Наступает молчание, все едят, стараясь не звякать приборами.
— Там прекрасный вид, — замечает миссис Джад.
— Здесь единственное место, где можно укрыться от жары в Чикаго, — говорит Айна. — Мы так отстаем от Нью-Йорка. Почему не догадались построить сад на крыше этого отеля. Еще только май, а там жарко. Я не могу дождаться, когда мы уедем в Шарлевуа.
(Произносит: Чоливейол.)
— Мичиган — вот зеленый штат, — говорит Билл Хирн.
Вновь наступает молчание, миссис Джад поворачивается к Роберту Хирну и говорит:
— Ты такой большой мальчик для своих двенадцати лет, Бобби. Я думала, ты старше.
— Нет, мэм, мне только двенадцать. — Он неловко отклоняет голову, пока официант ставит перед ним жаркое из утки.
— Не обращайте внимания на Бобби, он немного застенчив, — громко говорит Билл Хирн. — Вот уж не в деда пошел.
Билл Хирн приглаживает свои редкие волосы с темени на плешь.
Между округлыми блестящими от пота щеками его маленький красный нос походит на кнопку.
— Когда мы выезжали в Голливуд, — говорит миссис Хирн, — один из помощников директора показал нам студию Парамаунт. Еврей, но славный парень. Он рассказывал нам о кинозвездах всякие сплетни.

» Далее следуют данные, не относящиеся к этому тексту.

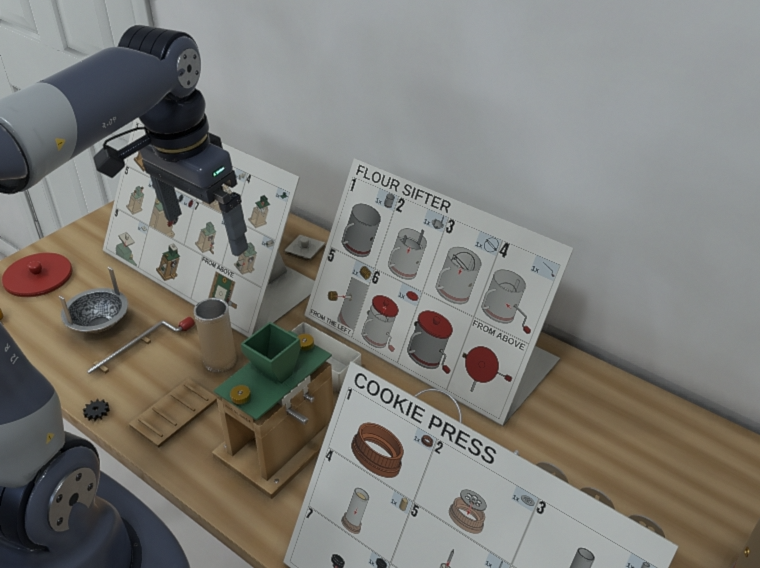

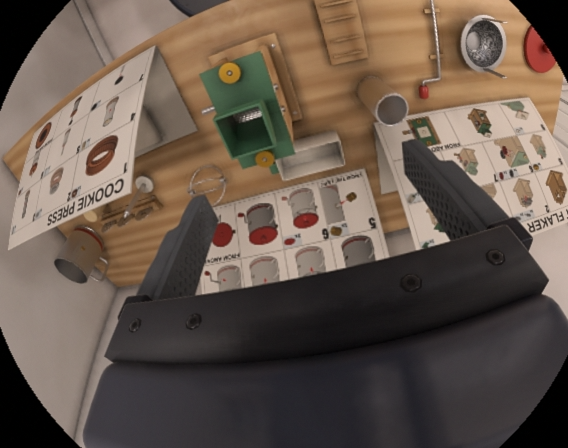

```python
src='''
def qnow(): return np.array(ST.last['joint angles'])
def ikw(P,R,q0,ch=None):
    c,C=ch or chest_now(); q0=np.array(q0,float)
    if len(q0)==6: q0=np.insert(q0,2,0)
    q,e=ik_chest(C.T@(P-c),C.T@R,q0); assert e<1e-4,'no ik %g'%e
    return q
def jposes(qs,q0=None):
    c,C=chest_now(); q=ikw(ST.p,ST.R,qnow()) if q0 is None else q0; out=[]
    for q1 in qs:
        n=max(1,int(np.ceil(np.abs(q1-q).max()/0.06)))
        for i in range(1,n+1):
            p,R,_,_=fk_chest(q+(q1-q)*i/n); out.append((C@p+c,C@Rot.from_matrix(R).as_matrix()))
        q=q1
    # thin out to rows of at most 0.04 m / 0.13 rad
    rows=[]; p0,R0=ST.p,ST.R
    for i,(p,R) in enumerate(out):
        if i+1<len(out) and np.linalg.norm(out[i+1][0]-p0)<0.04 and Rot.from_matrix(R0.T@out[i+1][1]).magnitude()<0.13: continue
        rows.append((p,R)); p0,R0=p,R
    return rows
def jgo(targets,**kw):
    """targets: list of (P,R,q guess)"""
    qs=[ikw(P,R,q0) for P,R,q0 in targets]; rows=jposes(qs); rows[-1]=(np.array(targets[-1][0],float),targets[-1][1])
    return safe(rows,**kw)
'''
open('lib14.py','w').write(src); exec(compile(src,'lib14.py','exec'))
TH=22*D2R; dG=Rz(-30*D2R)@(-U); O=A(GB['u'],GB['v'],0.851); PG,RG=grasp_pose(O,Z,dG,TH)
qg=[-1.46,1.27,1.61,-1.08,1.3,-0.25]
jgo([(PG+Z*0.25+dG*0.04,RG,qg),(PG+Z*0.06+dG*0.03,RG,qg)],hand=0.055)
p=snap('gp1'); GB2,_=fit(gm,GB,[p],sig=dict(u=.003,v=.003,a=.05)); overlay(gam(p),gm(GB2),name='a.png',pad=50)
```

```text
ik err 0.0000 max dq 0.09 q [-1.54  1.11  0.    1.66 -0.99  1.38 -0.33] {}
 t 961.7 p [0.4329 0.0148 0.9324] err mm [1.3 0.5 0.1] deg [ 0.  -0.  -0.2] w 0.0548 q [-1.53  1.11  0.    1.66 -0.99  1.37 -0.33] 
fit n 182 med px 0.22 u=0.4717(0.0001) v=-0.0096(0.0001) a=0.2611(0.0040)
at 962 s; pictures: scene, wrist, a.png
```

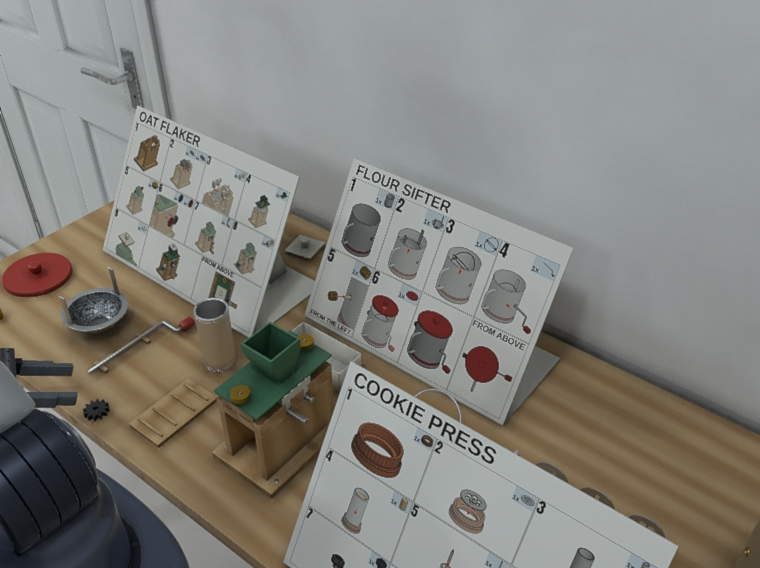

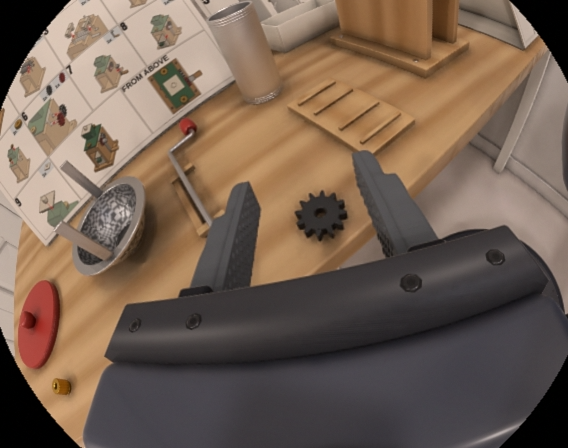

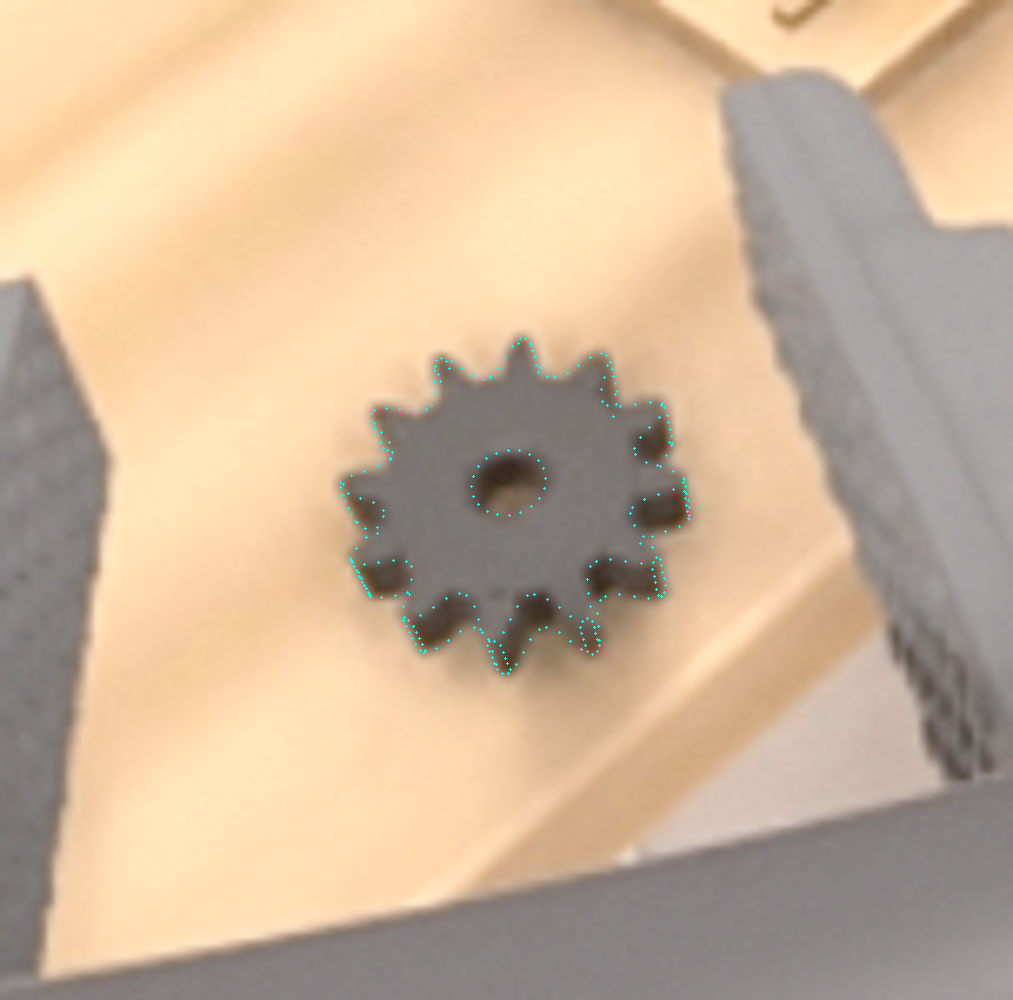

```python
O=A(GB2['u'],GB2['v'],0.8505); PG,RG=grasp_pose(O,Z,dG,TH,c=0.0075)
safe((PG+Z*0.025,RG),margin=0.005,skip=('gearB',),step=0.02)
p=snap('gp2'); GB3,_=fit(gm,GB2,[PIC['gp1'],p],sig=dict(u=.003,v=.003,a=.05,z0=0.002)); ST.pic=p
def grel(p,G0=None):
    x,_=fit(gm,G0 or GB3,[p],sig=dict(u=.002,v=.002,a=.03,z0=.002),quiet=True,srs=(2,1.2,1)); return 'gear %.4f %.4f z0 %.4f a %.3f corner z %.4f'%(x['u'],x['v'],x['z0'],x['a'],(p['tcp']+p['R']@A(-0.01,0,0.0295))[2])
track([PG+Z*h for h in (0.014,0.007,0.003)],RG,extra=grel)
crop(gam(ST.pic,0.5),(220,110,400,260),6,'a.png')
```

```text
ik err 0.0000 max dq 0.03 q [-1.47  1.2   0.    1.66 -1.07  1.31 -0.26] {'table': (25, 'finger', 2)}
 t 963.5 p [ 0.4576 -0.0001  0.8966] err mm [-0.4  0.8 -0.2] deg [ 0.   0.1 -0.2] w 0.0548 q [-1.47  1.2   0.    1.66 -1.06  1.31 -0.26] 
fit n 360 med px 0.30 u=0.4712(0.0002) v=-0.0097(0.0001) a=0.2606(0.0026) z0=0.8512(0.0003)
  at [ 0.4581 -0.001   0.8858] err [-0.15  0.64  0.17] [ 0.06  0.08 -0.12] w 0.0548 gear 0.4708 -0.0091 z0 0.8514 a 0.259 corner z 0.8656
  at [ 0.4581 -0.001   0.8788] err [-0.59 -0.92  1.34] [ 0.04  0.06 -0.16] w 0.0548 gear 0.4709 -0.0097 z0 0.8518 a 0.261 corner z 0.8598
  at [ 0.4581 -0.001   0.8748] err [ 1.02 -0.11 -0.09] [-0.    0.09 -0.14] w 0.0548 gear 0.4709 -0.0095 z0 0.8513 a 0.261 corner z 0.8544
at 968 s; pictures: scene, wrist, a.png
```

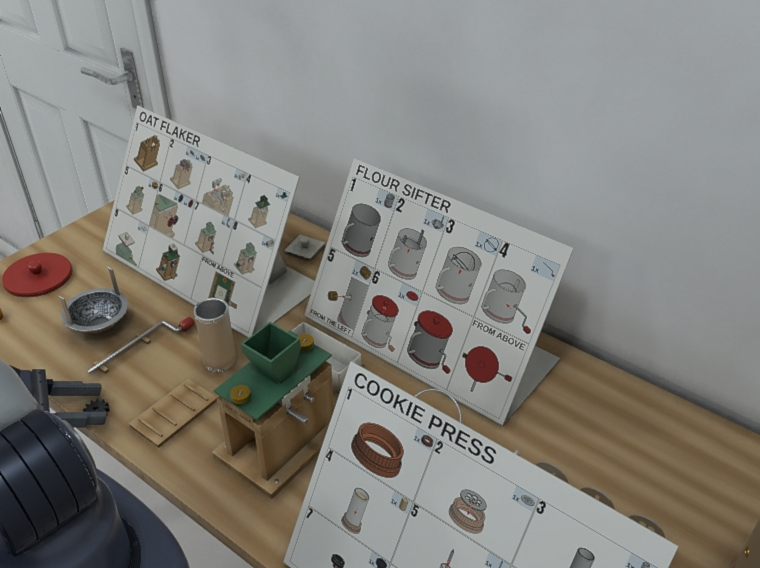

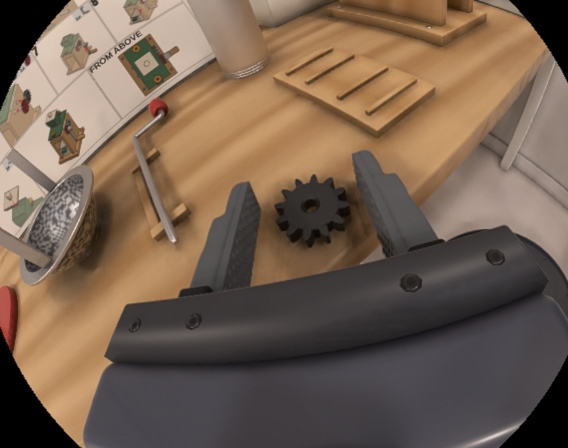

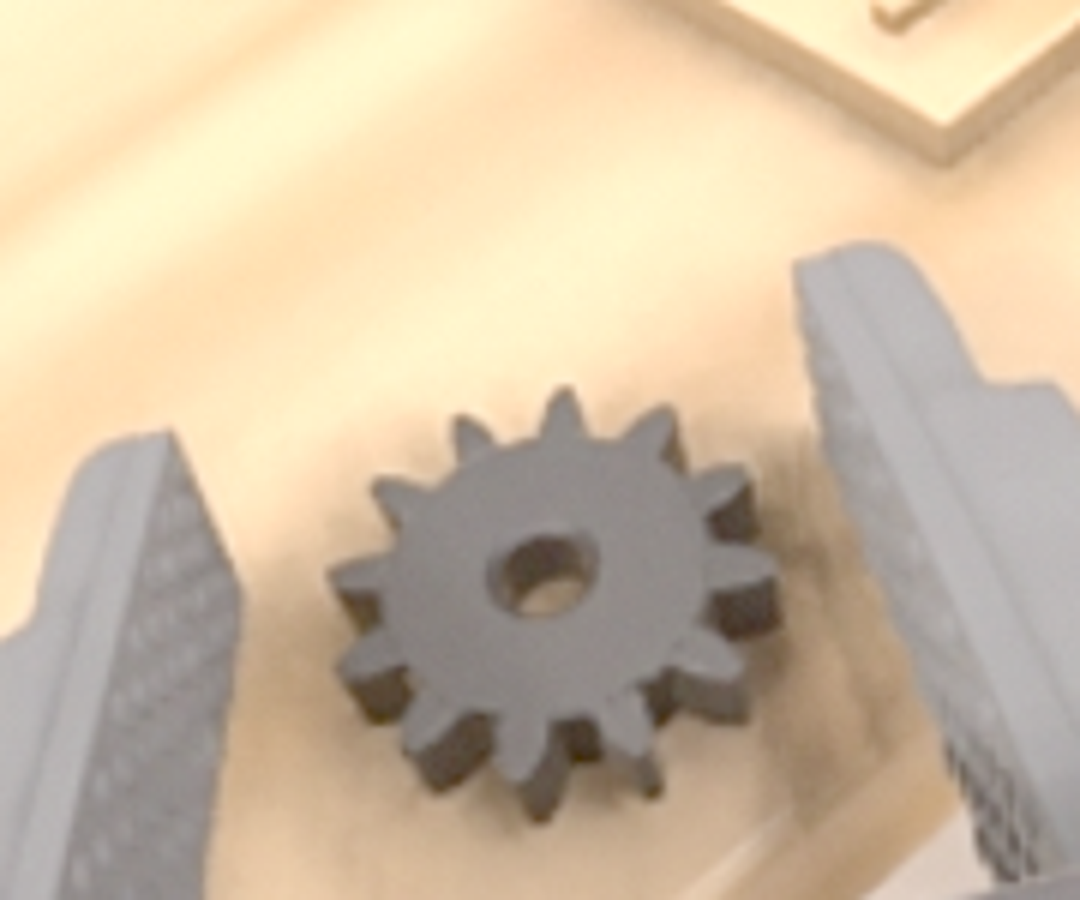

— А правда, что Мона Вагинус шлюха? — спрашивает миссис Джад.
— О, ужасная шлюха, — шепчет миссис Хирн, оглядываясь на Бобби, — судя по тому, что о ней говорят. Теперь у нее мало надежд на будущее, ведь сейчас выпускают только звуковые кинокартины.
— Здесь не место говорить о делах, мистер Джад из Бадда, — говорит Хирн, хихикая. — Вас все так называют — «мистер Джад из Бадда». Я думаю: чтобы делать бизнес, надо заниматься бизнесом, и, как ни странно, я занимаюсь как раз этим, поэтому все дело лишь в том, чтобы договориться о цене. Имеется еще одно обстоятельство, скоро появится машина Томпсона, и, если вмешаются реформаторы, придется с ними сотрудничать, а не то нас заставят поливать духами унитазы в фабричных туалетах или еще что-нибудь такое. Поэтому мне нужно быть поосторожнее с обязательствами. Я ожидаю спада деловой активности, так как наша экономика перенапряжена и ваши цены в Бадде нисколько не облегчают мое положение.
— Мистер Джад и я собираемся поехать в Париж.
Перед ними ставят причудливый бисквит и тающий лед.